2007 : Le printemps de la littérature

Jean ROUAUD, Alain MABANCKOU, Anna MOÏ, Abdourahman WABERI, Michel LE BRIS

Cinq prix littéraires sur les sept principaux décernés cet automne à des écrivains que l’on dit — le plus souvent avec quelle condescendance ! — « francophones » : l’événement est historique, à tout le moins le signe d’un basculement d’époque. Le manifeste publié en écho dans le Monde a été ce printemps un coup de tonnerre dans le milieu littéraire. 44 parmi les plus grands écrivains de langue française, du monde entier, prenant position pour une « littérature monde en français » ! Pour aucun d’eux il ne s’agissait, bien évidemment, d’engager on le sait quelle croisade contre la prééminence de l’anglais, ou de telle autre langue.
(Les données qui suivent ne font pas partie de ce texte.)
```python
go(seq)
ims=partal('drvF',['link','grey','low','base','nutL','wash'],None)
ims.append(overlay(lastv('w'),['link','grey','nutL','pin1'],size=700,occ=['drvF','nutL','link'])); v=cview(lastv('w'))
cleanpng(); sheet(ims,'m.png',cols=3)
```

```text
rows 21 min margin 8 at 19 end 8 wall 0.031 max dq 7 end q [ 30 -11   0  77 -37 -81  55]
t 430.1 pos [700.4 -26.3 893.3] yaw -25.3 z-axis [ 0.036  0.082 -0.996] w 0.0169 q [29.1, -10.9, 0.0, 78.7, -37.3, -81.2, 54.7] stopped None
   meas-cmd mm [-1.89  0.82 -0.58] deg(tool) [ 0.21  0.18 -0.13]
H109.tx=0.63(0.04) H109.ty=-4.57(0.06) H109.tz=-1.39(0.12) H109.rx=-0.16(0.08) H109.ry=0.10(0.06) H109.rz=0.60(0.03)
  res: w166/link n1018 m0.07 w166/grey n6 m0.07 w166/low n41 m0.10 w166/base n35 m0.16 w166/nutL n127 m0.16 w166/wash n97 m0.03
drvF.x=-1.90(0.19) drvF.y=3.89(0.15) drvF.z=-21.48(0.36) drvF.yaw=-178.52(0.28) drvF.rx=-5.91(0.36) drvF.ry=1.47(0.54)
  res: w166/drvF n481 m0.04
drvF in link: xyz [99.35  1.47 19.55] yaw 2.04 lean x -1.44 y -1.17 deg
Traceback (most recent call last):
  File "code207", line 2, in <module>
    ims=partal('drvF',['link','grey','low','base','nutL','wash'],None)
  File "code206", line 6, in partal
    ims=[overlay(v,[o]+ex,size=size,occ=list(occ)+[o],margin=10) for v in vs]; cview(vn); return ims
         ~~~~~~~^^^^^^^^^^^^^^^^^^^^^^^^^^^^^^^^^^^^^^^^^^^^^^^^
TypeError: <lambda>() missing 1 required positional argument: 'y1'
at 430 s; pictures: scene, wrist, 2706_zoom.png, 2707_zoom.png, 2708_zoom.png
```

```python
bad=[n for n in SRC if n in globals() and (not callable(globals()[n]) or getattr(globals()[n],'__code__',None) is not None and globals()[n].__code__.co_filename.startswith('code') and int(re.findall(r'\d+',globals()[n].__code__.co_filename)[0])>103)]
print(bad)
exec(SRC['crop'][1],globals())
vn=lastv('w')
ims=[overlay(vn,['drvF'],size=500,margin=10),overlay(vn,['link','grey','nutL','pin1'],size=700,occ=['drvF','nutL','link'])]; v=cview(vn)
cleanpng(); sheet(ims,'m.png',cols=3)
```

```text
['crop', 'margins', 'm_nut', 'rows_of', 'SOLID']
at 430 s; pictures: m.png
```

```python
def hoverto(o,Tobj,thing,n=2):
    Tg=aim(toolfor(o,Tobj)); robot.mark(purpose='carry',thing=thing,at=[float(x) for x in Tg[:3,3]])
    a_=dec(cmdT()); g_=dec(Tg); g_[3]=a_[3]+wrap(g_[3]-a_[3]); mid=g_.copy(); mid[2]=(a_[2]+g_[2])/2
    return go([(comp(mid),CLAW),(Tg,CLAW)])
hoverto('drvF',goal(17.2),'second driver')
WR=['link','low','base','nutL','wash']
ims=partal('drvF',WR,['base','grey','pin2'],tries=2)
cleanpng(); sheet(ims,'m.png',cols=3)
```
Mais de marquer l’urgence d’en finir, en France, avec des décennies de formalisme, de nombrilisme, « d’avant-gardismes » divers, bref, de refus de la fiction pour affirmer que la littérature n’est jamais aussi forte, nécessaire, que lorsqu’elle s’attache à dire le monde, à donner visage et mots à l’inconnu du monde.

Une littérature monde en français, donc, aussi. Parce que ce « désir-monde » apparaît avec une force singulière dans cette « périphérie » que l’on dit « francophonie ». Et une littérature monde en France : parce que cette « périphérie » est déjà à l’intérieur, dessine les contours d’une France nouvelle, diverse, colorée, riche de toutes ses composantes. Et parce qu’il nous semble bien qu’un vent nouveau commence à souffler sur le roman français, comme en témoignent les auteurs sélectionnés pour le prix Ouest-France/Étonnants Voyageurs : quel coup de jeune, tout d’un coup ! Et quelle vitalité !

C’est notre combat depuis toujours : que la littérature française s’ouvre enfin aux vents du monde. Le manifeste. Et puis un livre collectif, publié chez Gallimard à la veille du festival, rassemblant vingt-cinq contributions. La création enfin d’une « Convention de Saint-Malo » réunissant la plupart des signataires dans une structure permanente. Tout Saint-Malo va bruisser de débats passionnés — en particulier, trois journées de débats de fond, salle Maupertuis, sur toutes les facettes de cette effervescence ! Rien moins que la naissance d’un mouvement. La fiction revient. La poésie revient. Et c’est croyons-nous la meilleure des nouvelles.